When A talks her beautiful brown eyes bewitch anyone paying attention. Her mom and dad tell us that when she switches into Marathi, she is able to add to her sparkling eyes that graceful, and fetching dance of the head; a kind of swaying back and forth that waltzes with the cadence of the language. Her grandparents – who live in India and visit from time to time – demonstrate the same in their deliciously accented English. But A’s parents never betray this linguistic Bollywood dance in their English, except for the odd occasion in which we see them flipping back and forth from Marathi to English in the company of confreres from their homeland.

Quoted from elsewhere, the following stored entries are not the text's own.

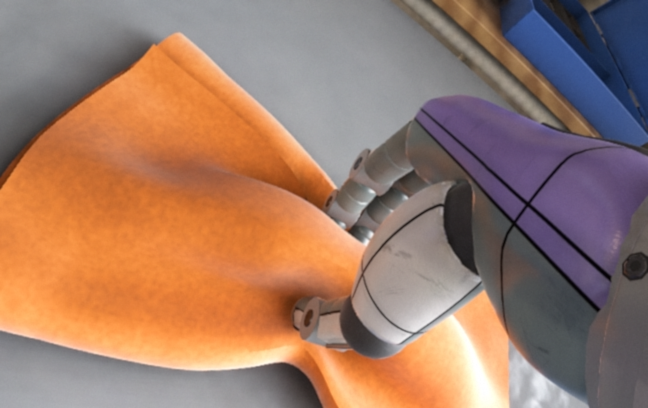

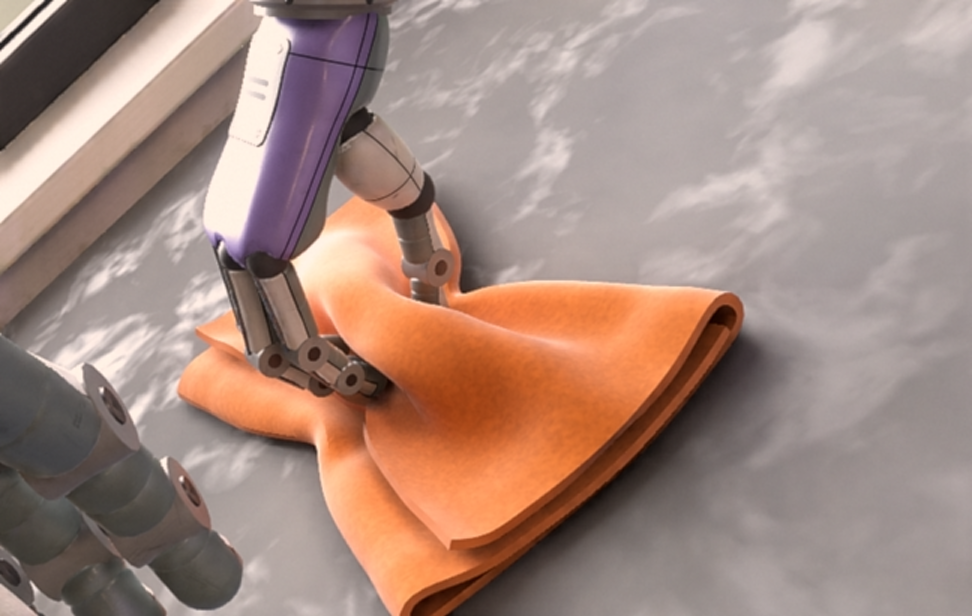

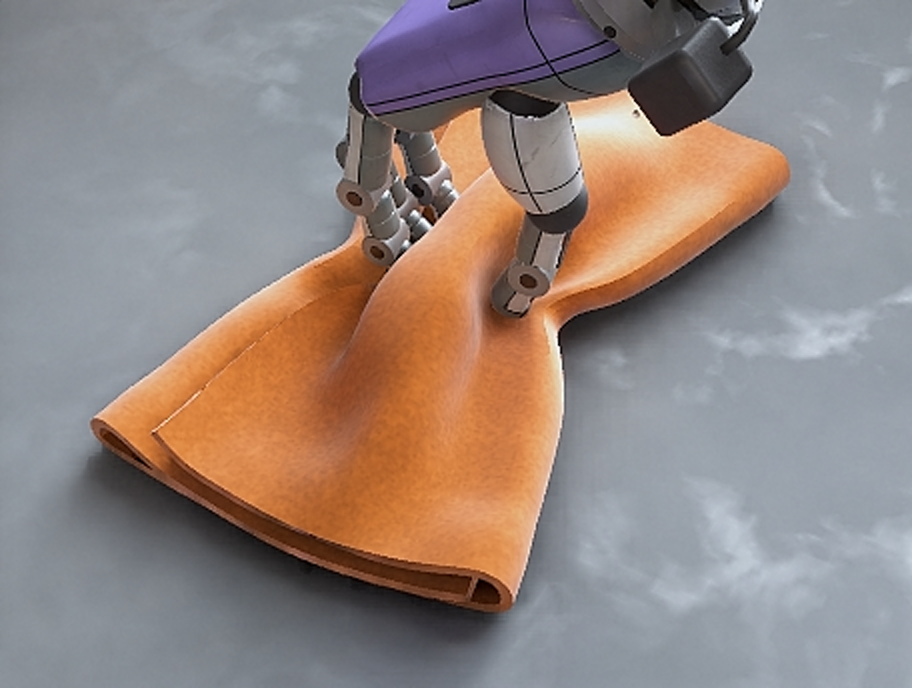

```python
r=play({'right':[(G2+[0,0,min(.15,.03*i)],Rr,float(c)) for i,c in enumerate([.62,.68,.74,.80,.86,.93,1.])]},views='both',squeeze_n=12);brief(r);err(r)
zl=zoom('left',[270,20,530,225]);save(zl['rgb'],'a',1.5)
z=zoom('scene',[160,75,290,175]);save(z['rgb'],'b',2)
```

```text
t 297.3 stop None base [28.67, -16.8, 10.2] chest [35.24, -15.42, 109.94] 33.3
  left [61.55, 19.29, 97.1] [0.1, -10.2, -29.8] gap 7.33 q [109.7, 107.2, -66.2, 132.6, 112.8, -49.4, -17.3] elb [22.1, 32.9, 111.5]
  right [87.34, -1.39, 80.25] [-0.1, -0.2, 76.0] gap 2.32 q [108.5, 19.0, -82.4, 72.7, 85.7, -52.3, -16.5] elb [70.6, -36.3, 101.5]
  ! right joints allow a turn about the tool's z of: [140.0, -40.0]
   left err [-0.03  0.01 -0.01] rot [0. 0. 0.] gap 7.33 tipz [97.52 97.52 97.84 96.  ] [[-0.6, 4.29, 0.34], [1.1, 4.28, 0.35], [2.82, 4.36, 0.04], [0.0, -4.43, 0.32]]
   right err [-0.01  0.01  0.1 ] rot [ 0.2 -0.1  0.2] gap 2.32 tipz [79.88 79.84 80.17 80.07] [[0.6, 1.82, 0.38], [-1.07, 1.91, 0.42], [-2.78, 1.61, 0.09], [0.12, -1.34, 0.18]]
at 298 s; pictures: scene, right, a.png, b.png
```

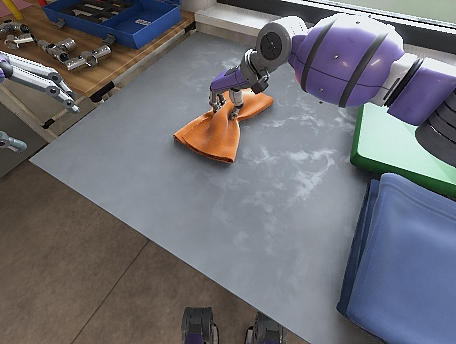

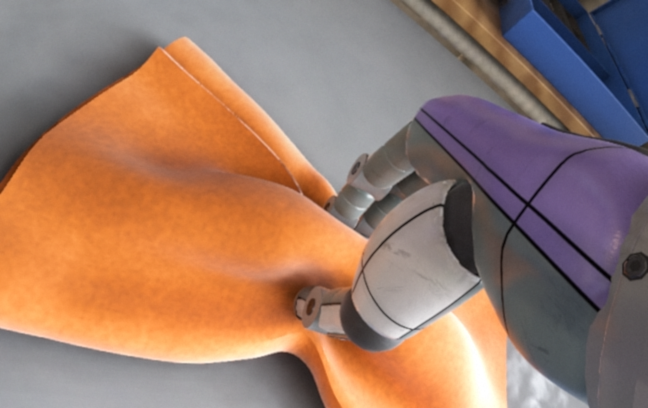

A is like her parents. Her English is dance-less. English doesn’t seem to demand the same rhythmic sway that accompanies Marathi, or Hindi, or other languages of the Indian subcontinent. Yet, I suspect English has a host of embodied oddities – some local in character – of which I am unaware because of my proximity to it. Place seems to put its stamp on speech. I remember, for instance, the first time I was in Switzerland and heard the Swiss speaking German. I thought them to be Norwegians speaking German. Both speak in a lilt that echoes the summits and dales of their country side. Could it be that language is shaped by the geography in which it finds itself?

I’m not certain that language always mirrors the contours of its locale. But it does seem that language regularly reminds us that it is thoroughly physical. Here it slowly scans big sky and broad horizon; there it climbs hills and races into valleys. In other locales it crashes against shores’ rocks, while it clips along in short, serious sentences ordered by big city efficiency. I am told that Woodland Cree ripples like the brooks it describes and sings like the birds its names.

It is a delight to see A growing comfortably into two languages. I am quite certain more will come along in due course. And with each language we will see little more of the world in a little one who is talking up a storm as she choreographs consonants and vowels intuitively. What a delight to know that the divine Word sweeps across the world with a range of words reflecting the world’s diversity!